# Independence of $\min(X,Y)$ and $|X-Y|$ when $(X,Y)$ are i.i.d. exponential

I am preparing for upcoming exam and trying to do all examples from book. I think I may call it homework. I stuck on one particular one. Already did a lot but stuck on something and cant find how to get out.

So we got two independent random variables X and Y and their laws.
\begin{align*}
P_X(dx)= P_Y(dx) = e^{-x} \mathbb{1}_{\mathbb{R}_+}dx
\end{align*}
And functions $U=\min\{X,Y\}$ and $V=|X-Y|$.

I have to prove, that U and Z are independent random variables.

I use formula $\mathbb{E}(\gamma(X)\psi(Y)) = \mathbb{E}(\gamma(X)) \mathbb{E}(\psi(Y))$.

I started with calculating the density. I got that:
\begin{align*}
P_U(dx)&=2e^{-2x}\mathbb{1}_{\mathbb{R}_+}dx\\
P_V(dx)&=e^{-x}\mathbb{1}_{\mathbb{R}_+}dx
\end{align*}

Then I got stuck on the integral.
\begin{align*}
\mathbb{E}(\gamma(U)\psi(V))&=\int^{\infty}_{0} \left[ \int^{\infty}_{0} \gamma(\min\{X,Y\})\psi(|X-Y|)e^{-x}dx\right]e^{-y}dy=\\
&=\int^{\infty}_{0} \left[ \int^{\infty}_{0} \gamma(U)\psi(V)e^{-x}dx\right]e^{-y}dy
\end{align*}
In the previous example with two variable functions, prof used substitution of variables. I tried to write integral using variables $V$ and $U$ only, but since these functions have singularities I think we cant use that trick here. So maybe someone have encountered such problems before and knows way out.

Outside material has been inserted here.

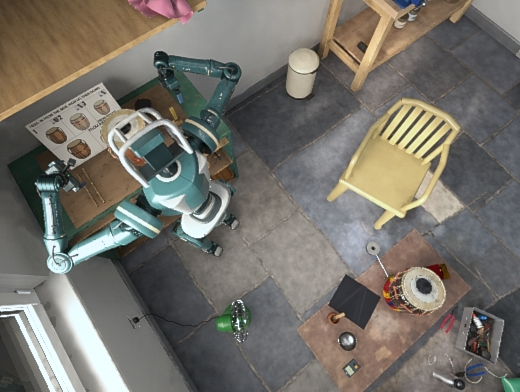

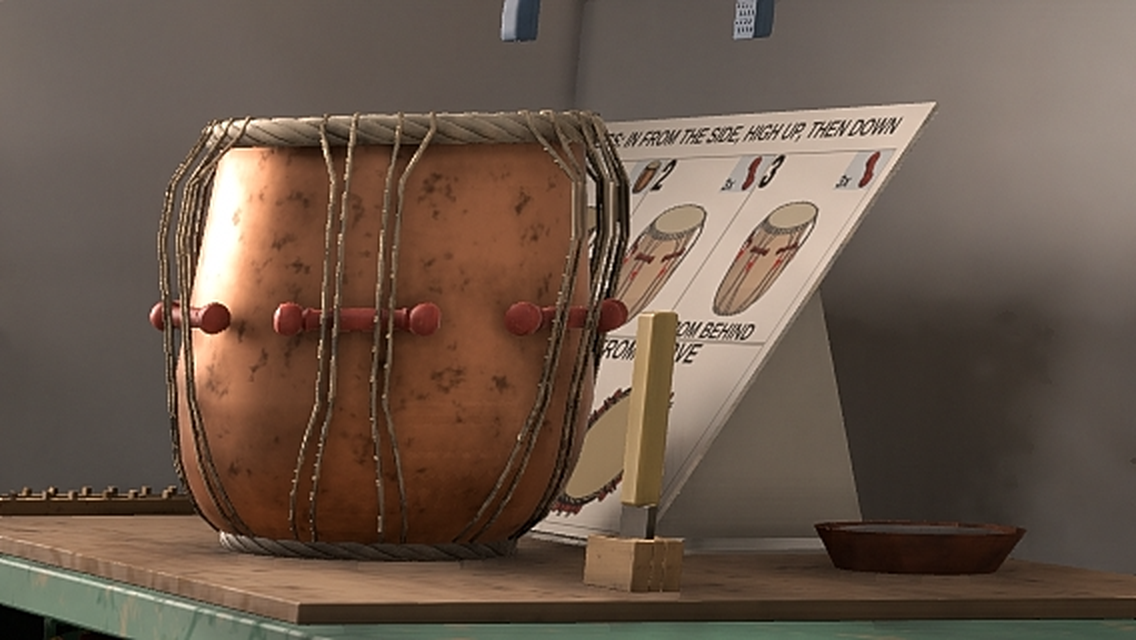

#### Solutions Collecting From Web of "Independence of $\min(X,Y)$ and $|X-Y|$ when $(X,Y)$ are i.i.d. exponential"
By definition and symmetry, for every bounded measurable $\varphi$, $\mathrm E(\varphi(U,V))=(\ast)$ with
$$(\ast)=2\mathrm E(\varphi(X,Y-X):X\lt Y)=2\iint [0\lt x\lt y]\,\varphi(x,y-x)\mathrm e^{-x-y}\mathrm dx\mathrm dy.$$
The change of variable $u=x$, $v=y-x$ yields $x=u$, $y=u+v$, hence the Jacobian is $1$ and
$$(\ast)=2\iint [0\lt u,0\lt v]\,\varphi(u,v)\mathrm e^{-2u-v}\mathrm du\mathrm dv=\mathrm E(\varphi(\tfrac12X,Z)),$$
where $Z$ is standard exponential and independent of $X$. Since this holds for every $\varphi$, $U$ and $V$ are independent and exponential with $2U$ and $V$ standard exponential. Thus, $U$ is distributed like $\frac12X$ and $V$ like $X$.